- Born: January 9, 1937
- Died: May 22, 2019 (aged 82)
- Era: 20th century

= Aleksandr Sokiryansky =

Soviet Moldavian composer and musicologist (died 2019)

Aleksandr Sokiryansky (Alexandru Sochireanschi, Александр Фёдорович Сокирянский) was a Soviet Moldavian composer and musicologist.

==Biography==
He was born in on 9 January 1937 Cherkasy, in a Jewish family. During the war years, he lived with the mother in the evacuation in Taraz, where his younger sister died. His father died in the Siege of Leningrad. After the war, he returned with his mother to Cherkasy.

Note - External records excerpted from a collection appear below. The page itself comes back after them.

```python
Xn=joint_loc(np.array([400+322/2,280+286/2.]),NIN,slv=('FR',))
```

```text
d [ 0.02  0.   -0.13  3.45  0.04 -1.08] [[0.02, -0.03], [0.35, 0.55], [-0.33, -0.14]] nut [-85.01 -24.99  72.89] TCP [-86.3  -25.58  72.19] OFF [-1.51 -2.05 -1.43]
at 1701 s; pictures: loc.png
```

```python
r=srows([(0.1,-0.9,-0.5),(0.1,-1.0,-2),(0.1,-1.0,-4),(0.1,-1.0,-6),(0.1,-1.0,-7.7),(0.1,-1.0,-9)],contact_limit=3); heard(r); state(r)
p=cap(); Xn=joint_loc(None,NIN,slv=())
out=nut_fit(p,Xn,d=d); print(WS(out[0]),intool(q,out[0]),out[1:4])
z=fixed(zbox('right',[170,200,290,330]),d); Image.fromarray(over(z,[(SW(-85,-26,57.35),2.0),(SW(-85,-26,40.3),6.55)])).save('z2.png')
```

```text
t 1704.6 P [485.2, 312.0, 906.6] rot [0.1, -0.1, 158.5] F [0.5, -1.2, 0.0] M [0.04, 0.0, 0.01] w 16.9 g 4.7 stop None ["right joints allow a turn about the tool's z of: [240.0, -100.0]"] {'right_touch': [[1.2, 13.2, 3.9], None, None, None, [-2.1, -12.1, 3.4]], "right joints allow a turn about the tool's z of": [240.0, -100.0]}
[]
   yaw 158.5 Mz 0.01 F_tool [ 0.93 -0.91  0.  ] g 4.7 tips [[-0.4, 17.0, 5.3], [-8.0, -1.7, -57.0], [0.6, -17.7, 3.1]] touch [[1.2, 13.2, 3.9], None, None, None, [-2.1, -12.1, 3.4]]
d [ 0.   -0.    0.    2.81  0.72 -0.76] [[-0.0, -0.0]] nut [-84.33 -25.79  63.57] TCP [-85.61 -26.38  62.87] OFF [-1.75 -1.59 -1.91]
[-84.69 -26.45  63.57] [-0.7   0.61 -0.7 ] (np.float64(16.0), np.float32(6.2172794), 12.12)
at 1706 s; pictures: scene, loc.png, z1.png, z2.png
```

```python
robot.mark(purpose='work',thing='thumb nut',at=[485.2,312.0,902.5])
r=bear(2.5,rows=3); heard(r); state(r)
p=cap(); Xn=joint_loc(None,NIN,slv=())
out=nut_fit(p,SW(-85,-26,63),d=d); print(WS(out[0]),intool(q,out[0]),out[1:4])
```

After graduation, he entered the Poltava Music School in the violin class. After serving in the Soviet Army, he returned to Cherkasy, where he worked as a violinist in the orchestra of the Musical and Dramatic Theater. T. G. Shevchenko.

In 1964–1969 he studied at the Chișinău Art Institute named after G. Muzicescu in the composition class of M. R. Kopytman. Since 1969 he taught at the Chișinău Music School named after Ștefan Neaga. He became a member of the Union of Composers of Moldova in 1972. In addition to music, he also wrote poetry, in Romanian and Yiddish.

Since 1991 he has lived in Israel, in Kiryat Bialik. He died on 22 May 2019.